Since the inactivated channels cannot be reopened again, the signal only moves towards the terminus and cannot move back, making a directional signal moving forward.

At the end of the presynaptic nerve terminal, neurotransmitter-container vesicles are released into the synaptic cleft —> neurotransmitters diffuse through and bind to the ligand-gated channels on the postsynaptic neurons.

> all of theses receptors signal into the cytosol via a membrane associated trimeric(alpha, beta, gamma) GTP-binding protein (G protein)

The activated receptor functions as a GEF which exchanges GDP for GTP on the a-subunnit —> conformational change —> releases b-subunit and c-subunit —> triggers downstream effectors. The activity is turned off by regulator of G protein signalling (RGS) which acts like a GAP(GTP—> GDP).

G Proteins signall rapidly via cyclic AMP. With serotonin added, the warm dye signals the presence of cAMP. cAMP is made from ATP by adenylyl cyclase and destroyed by cAMP phosphodiesterase.

signal molecule binds to G-protein coupled receptors —> activated GPCR acts like GEF and activates G-protein —> a-subunit releases b and c-subunites —> certain subunits activate adenylyl cyclase —> makes cAMP from ATP —> binds to the regulatory subunits of PKA and release the catalytic subunits —> phosphorylates downstream effectors.
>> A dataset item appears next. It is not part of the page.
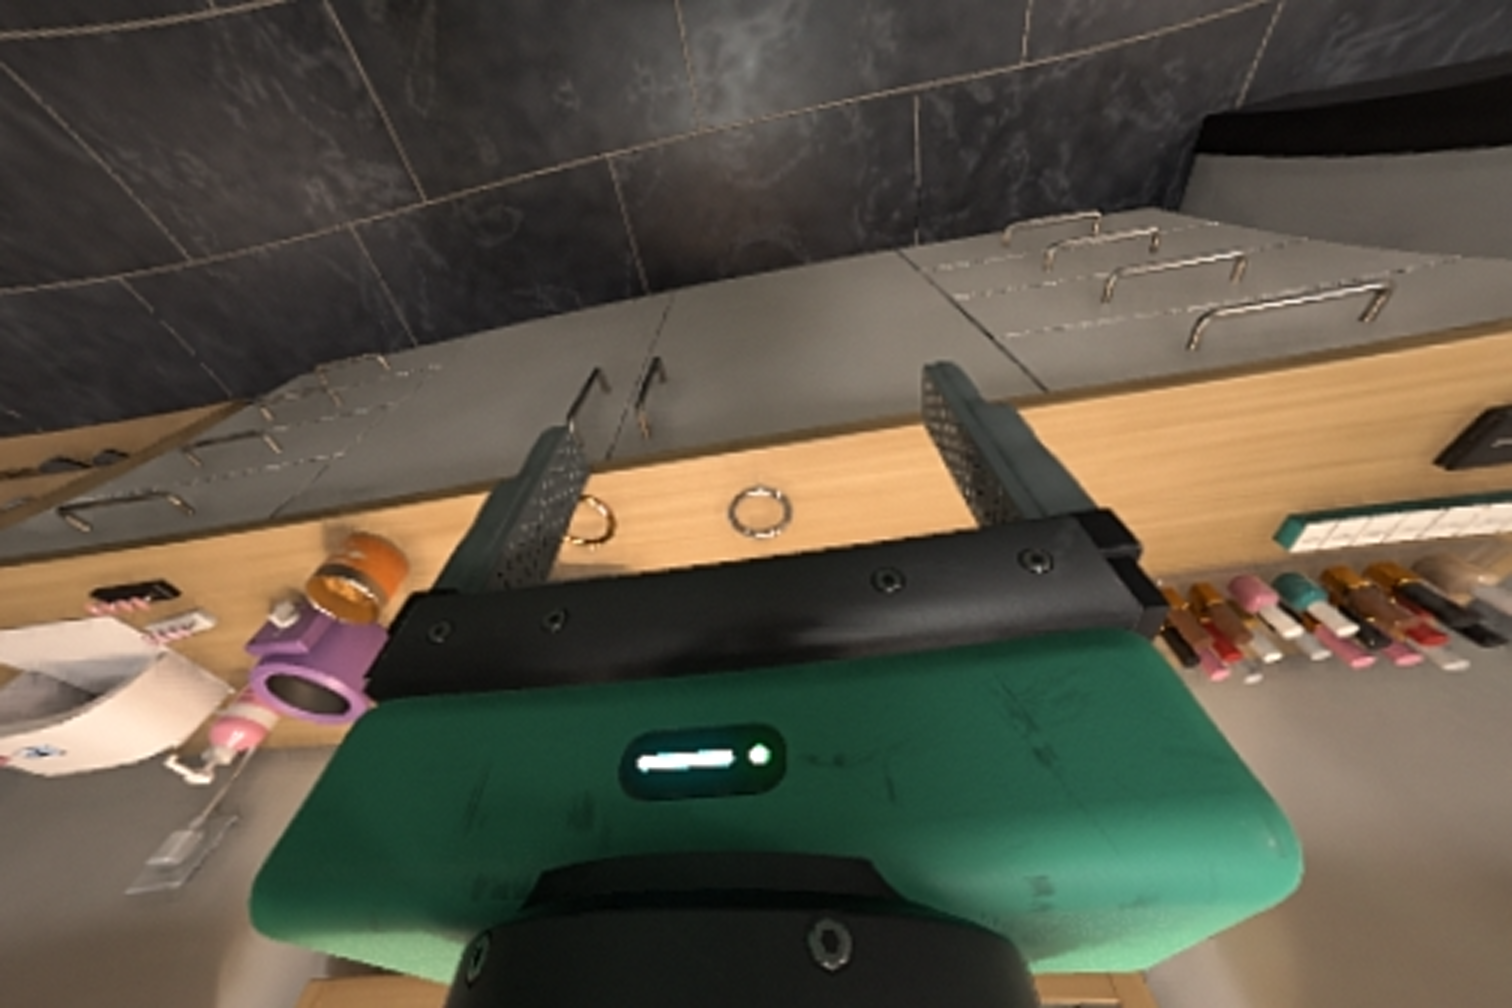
(there’s constant background activity of phosphodiesterase to prevent accidental signalling. This basically establishes a threshold for the signal, so the right signal only comes through when there is an intentionally increased activity of adenylyl cyclase)

> each receptor recognizes an idv. set of odourants —> cAMP —> opens on cAMP-gated cation channels—> action potentials (one odourant to one receptor: combination of different signals allow us to distinguish numerous different smells)

> signal activates GPCR —> G protein activated —> activates phospholipase C —> activates PIP2 to cleave it into two new signalling molecules: IP3 and DAG.

IP3 binds to IP3 gated channels on the surface of ER (ER stores Ca2+) —> Ca2+ released into the cytosol; meanwhile, DAG diffuses through plasma membrane and activates protein kinase c (PKC) —> Ca2+ binds to PKC and activates it —> phosphorylates downstream targets.